Finally, after determining the prediction values of network download rate representing the five types of wireless networks and then comparing the value to select the most suitable wireless network at time. Therefore, for each neural network model corresponding to the wireless network, the number of neurons in output layer is set to one.

In summary, the three-layer BP neural network model corresponding to the five networks is built. Each model adopts the “6, 6, 1” mode, namely input layer have six neurons, hidden layer have six neurons, and output layer has one neuron, respectively. In the process of BP neural network training, for the maximum transmission rate, minimum delay, SINR, bit error rate, user moving speed, and packet loss rate of the five major wireless networks, take appropriate sample data and divide them into five groups as a reference sample of the BP neural network “6,6,1” model corresponding to each of the five wireless networks for instructor learning, then train the BP neural network models corresponding to the five wireless networks and after all of them have reached the corresponding mean square error standard, collect real data about the maximum transmission rate, minimum delay, SINR, bit error rate, user moving speed and packet loss rate in the heterogeneous integrated network environment and then input the real data of these six network attributes in the environment to the BP neural network “6,6,1” model corresponding to the five wireless networks that have been trained, the six BP neural network “6,6,1” models will obtain their respective network download rate prediction values through prediction.
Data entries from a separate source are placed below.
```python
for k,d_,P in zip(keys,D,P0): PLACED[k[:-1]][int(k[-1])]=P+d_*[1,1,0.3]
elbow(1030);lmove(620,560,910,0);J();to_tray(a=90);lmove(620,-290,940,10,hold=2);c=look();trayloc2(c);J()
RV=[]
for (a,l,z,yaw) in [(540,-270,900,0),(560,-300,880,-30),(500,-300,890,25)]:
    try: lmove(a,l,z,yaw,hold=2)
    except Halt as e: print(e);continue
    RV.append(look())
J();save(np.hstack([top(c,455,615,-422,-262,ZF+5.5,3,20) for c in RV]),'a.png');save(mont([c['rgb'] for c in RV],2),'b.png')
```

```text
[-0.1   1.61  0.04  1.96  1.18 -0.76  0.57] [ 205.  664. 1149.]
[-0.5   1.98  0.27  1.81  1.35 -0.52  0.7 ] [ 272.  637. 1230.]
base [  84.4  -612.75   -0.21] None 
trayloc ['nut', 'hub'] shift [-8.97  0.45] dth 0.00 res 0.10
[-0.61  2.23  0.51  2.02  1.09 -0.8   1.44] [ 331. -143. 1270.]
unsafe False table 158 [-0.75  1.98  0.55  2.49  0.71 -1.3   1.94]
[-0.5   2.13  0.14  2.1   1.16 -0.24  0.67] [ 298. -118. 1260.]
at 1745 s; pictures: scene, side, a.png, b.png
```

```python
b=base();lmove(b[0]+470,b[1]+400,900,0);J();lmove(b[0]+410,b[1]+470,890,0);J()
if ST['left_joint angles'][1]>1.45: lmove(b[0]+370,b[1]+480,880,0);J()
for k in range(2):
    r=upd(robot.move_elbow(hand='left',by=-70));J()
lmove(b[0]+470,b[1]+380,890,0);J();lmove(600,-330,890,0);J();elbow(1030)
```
Then compare the six network download rate prediction values and finally select the wireless network corresponding to the highest value as the next network switching target, so that the algorithm completes a vertical handover process.

3.2 Vertical handover process

Based on the network model designed in Section 2.1, Fig. 3 shows the flow diagram of the implementation of the handover strategy designed in this paper.

Fig. 3
figure 3

Flow diagram of vertical handover in heterogeneous networks

The steps of the algorithm are the following:

  1. (1).

    The vertical handover algorithm starts to run when the user terminal collects relevant network attribute parameter values in a heterogeneous converged network environment composed of five wireless networks.

  2. (2).

    Next, the collected six types of network attribute parameters are sent to the input layer neurons of the three-layer BP neural network model represented by the five networks.

  3. (3).

    For the network attribute values that have been input to the neural network model, the BP neural network performs numerical calculation and approximation according to the previously reference values and expected values, and finally find the internal correlation of the neural network corresponding to each wireless networks’ weights.

  4. (4).

    Then, according to the collected network attribute values, using the trained and learned BP neural network model to predict the network download rate of participating the final decision.

  5. (5).

    Finally, based on the predicted network download rates of the five wireless networks that have been predicted, numerical comparisons are made, and based on the compared numerical results, the network with the best performance is selected to perform the vertical handover decision.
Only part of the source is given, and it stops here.